Yolande Brouillard, Lynda Bruce, Ako Millette, Kylie Sandford et Jacques Lajeunesse (absent sur la photo) exposent au Musée Bruck sur le thème de la lumière.

La lumière en vedette dans une nouvelle expo au Musée Bruck

La lumière, en cette saison grise et pluvieuse, est plus que bienvenue. La nouvelle exposition présentée au Musée Bruck de Cowansville répond bien à ce besoin d’illuminer le regard. Quatre artistes peintres et le poète Ako Millette exposent conjointement.

M. Millette et les peintres Yolande Brouillard, la conjointe du poète, Kylie Sandford et Lynda Bruce étaient au vernissage de Lumières, le thème et titre donné à cette exposition. Seul Jacques Lajeunesse était absent.

Chacun a utilisé la thématique imposée à sa façon. « Je travaille toujours la lumière par le fond, explique Mme Brouillard. Je travaille par couches superposées. Je mets de la peinture, j’en enlève et il y a toujours quelque chose du fond qui réapparaît. Ce n’est pas de la lumière que j’ajoute par-dessus. Je dois faire très attention à mes ombres. »

L’eau est omniprésente dans les œuvres de Mme Brouillard. Sa technique lui permet d’aller chercher une certaine transparence. « J’aime plus travailler l’atmosphère que le rendu parfait. »

Son conjoint Aki Millette propose quant à lui quatre poèmes qui résultent de plusieurs heures de labeur. « J’ai essayé de représenter ce qu’est la lumière dans nos vies. J’écris tout ce qui me passe par la tête. Une fois que j’ai tout écrit, j’élague et je tourne ça en poésie. Ça ne vient pas tout de suite sous forme de poèmes. La deuxième étape, une fois que le poème est écrit, c’est de déterminer comment le présenter. J’essaie de demeurer dans le thème et de trouver des façons originales. »

Deux de ses poèmes sont imprimés sur des parchemins tendus entre deux morceaux de bois. Un troisième est imprimé sur un cylindre blanc percé de trous laissant passer de la lumière. Le dernier prend la forme d’une sculpture.

Le poète a l’habitude de travailler de concert avec les arts visuels. À chaque exposition lancée par sa conjointe, il crée un poème. Puis, cet été, le couple a présenté La multitude de nos silences, une conversation entre tableaux et poésie.

La lumière en nature

Kylie Sandford s’intéresse quant à elle à la lumière qui jaillit de la nature et se base sur ses photographies pour peindre. Un grand format représente d’ailleurs très bien les éclats de lumière sur la neige en forêt.
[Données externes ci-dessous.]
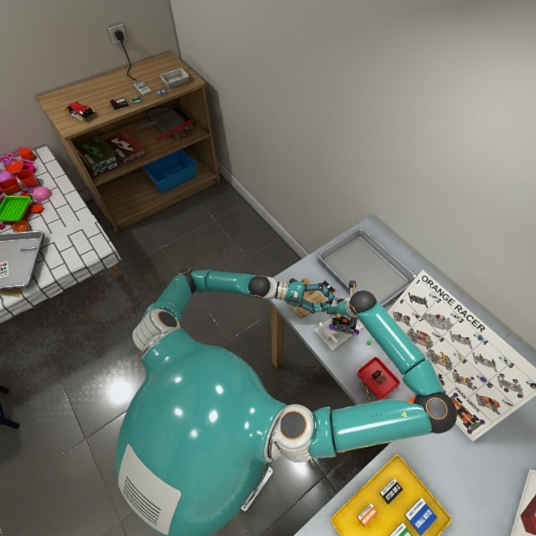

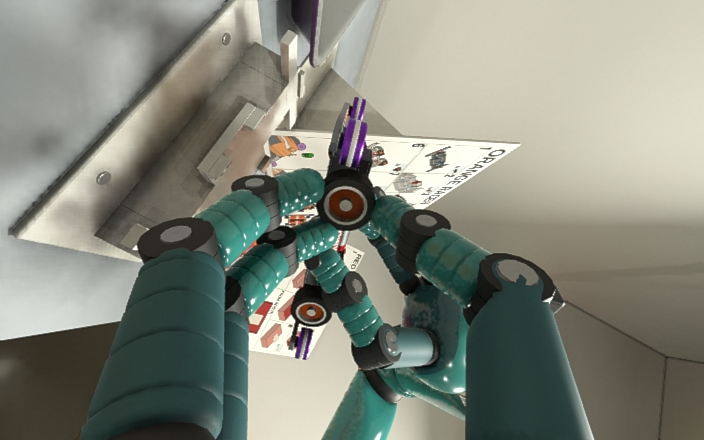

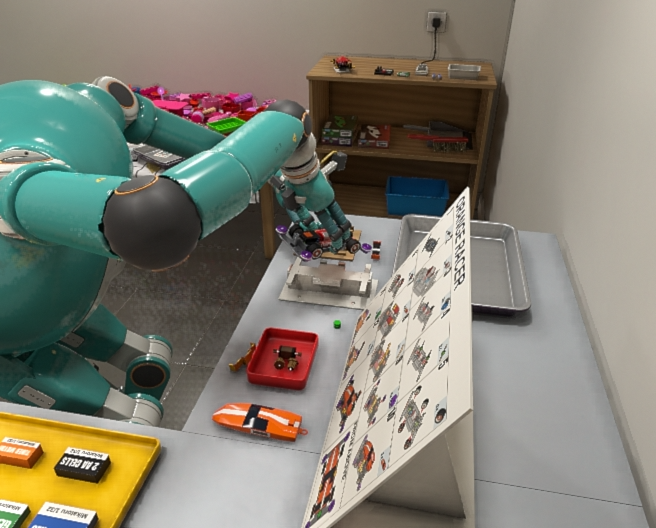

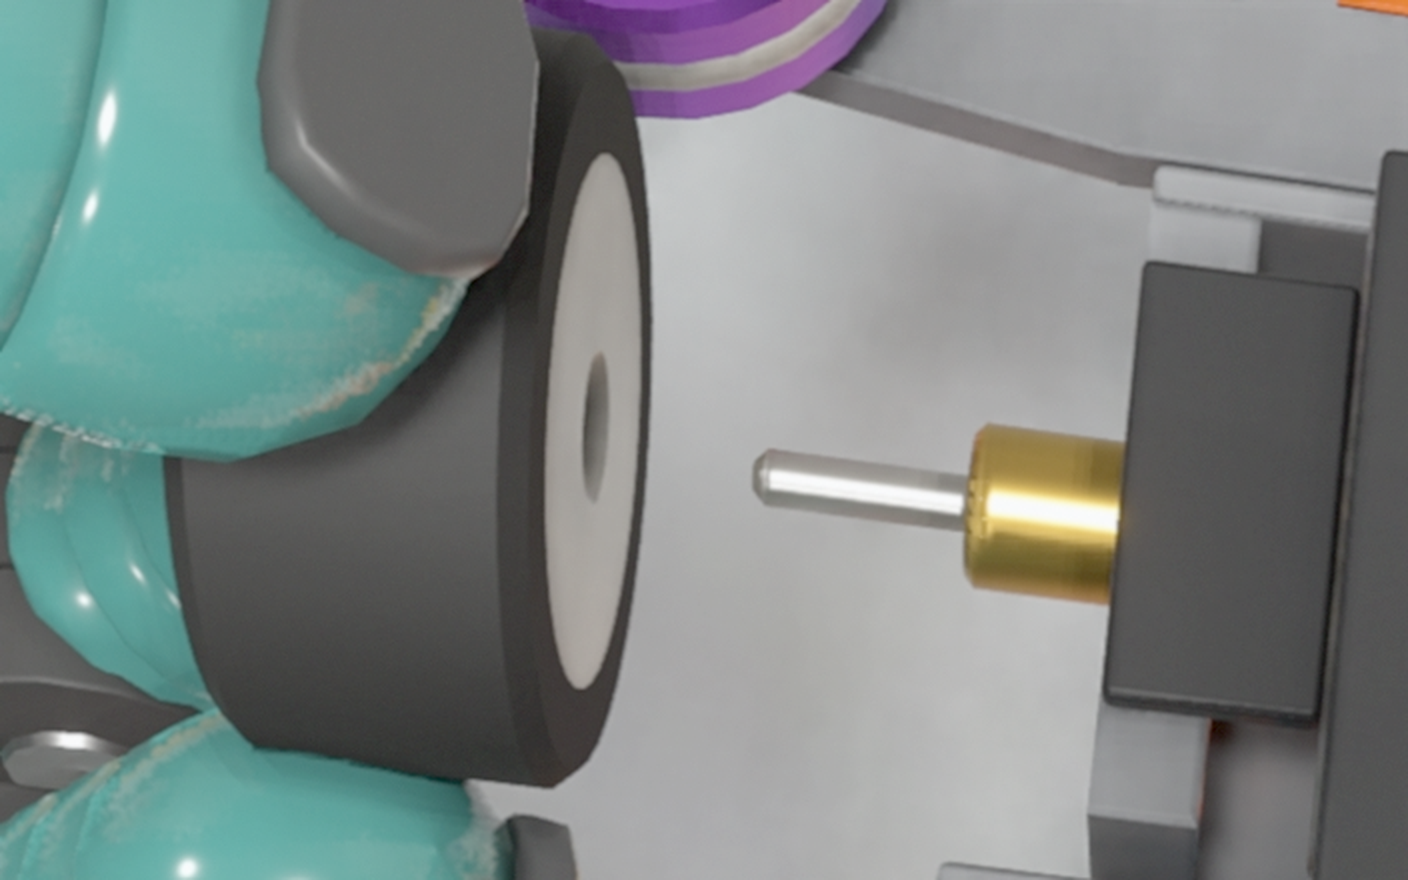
« Je marche en forêt et je prends des photos. Ces images-là, souligne-t-elle alors qu’elle montre de plus petits formats, montrent de drôles de reflets, mais c’est en fait le pare-brise. La façon dont je rejoins le thème, c’est que la vie est vraiment chaotique, très occupée. Quand j’entre en nature, c’est là où je peux me calmer, où je me sens bien, où je me recentre. C’est souvent à cause de la lumière, les ombrages. »

Elle utilise la technique traditionnelle de la peinture à l’huile, en superposant des couches de couleurs transparentes, ce qui permet de voir la lumière par le fonds de la toile.
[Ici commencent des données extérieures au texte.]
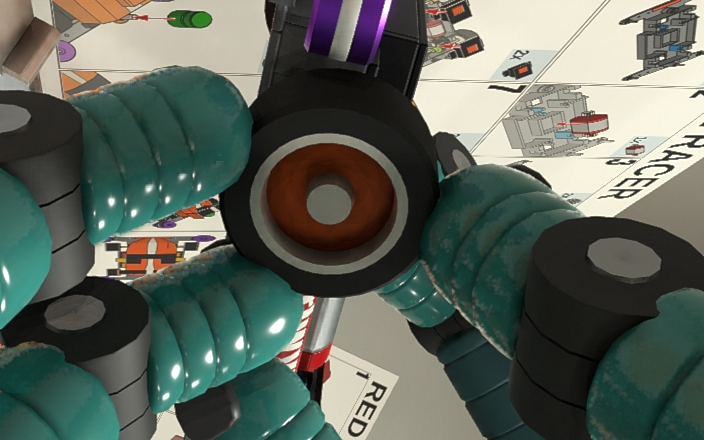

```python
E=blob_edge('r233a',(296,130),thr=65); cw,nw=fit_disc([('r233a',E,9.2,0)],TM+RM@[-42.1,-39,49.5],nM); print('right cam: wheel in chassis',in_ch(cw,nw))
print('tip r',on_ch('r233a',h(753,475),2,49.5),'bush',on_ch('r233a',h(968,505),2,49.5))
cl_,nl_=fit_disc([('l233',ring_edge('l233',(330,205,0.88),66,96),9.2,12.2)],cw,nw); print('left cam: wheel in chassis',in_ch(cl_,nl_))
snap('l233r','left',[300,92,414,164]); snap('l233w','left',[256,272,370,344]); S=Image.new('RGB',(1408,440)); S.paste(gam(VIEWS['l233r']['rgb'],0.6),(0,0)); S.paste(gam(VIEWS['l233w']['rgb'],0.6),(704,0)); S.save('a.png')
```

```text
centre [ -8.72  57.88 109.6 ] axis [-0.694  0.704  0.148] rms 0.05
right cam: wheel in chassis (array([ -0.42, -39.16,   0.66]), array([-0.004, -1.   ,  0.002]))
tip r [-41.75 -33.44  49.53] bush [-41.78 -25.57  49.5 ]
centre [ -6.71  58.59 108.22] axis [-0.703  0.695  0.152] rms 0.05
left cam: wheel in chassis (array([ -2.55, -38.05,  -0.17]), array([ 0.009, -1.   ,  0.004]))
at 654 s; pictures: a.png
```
Dans une autre pièce du Musée Bruck sont exposés les tableaux de Lynda Bruce et de Jacques Lajeunesse. « Mon sujet est la rivière, indique Mme Bruce. Ça fait six ans que j’explore la rivière en canot avec une amie à travers les saisons et les moments de la journée. J’ai une série de tableaux qui sortent de ça et, l’eau, c’est comme la lumière. Il y a une transparence et une fluidité. »

L’exposition Lumières est présentée jusqu’au 21 décembre.